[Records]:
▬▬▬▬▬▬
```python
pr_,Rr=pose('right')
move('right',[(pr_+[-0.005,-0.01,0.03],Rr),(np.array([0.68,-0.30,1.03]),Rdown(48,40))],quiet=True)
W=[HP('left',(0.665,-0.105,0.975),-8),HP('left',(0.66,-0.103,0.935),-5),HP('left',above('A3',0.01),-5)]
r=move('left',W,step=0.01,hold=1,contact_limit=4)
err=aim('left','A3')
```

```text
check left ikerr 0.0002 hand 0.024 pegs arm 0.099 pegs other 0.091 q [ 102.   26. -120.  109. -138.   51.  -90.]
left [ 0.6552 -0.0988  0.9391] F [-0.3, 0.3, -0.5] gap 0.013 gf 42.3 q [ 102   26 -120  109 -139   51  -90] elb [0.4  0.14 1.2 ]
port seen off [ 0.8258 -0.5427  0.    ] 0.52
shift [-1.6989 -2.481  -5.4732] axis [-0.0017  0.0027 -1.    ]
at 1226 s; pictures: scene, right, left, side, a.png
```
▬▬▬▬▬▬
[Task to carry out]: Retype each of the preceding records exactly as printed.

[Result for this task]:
```python
pr_,Rr=pose('right')
move('right',[(pr_+[-0.005,-0.01,0.03],Rr),(np.array([0.68,-0.30,1.03]),Rdown(48,40))],quiet=True)
W=[HP('left',(0.665,-0.105,0.975),-8),HP('left',(0.66,-0.103,0.935),-5),HP('left',above('A3',0.01),-5)]
r=move('left',W,step=0.01,hold=1,contact_limit=4)
err=aim('left','A3')
```

```text
check left ikerr 0.0002 hand 0.024 pegs arm 0.099 pegs other 0.091 q [ 102.   26. -120.  109. -138.   51.  -90.]
left [ 0.6552 -0.0988  0.9391] F [-0.3, 0.3, -0.5] gap 0.013 gf 42.3 q [ 102   26 -120  109 -139   51  -90] elb [0.4  0.14 1.2 ]
port seen off [ 0.8258 -0.5427  0.    ] 0.52
shift [-1.6989 -2.481  -5.4732] axis [-0.0017  0.0027 -1.    ]
at 1226 s; pictures: scene, right, left, side, a.png
```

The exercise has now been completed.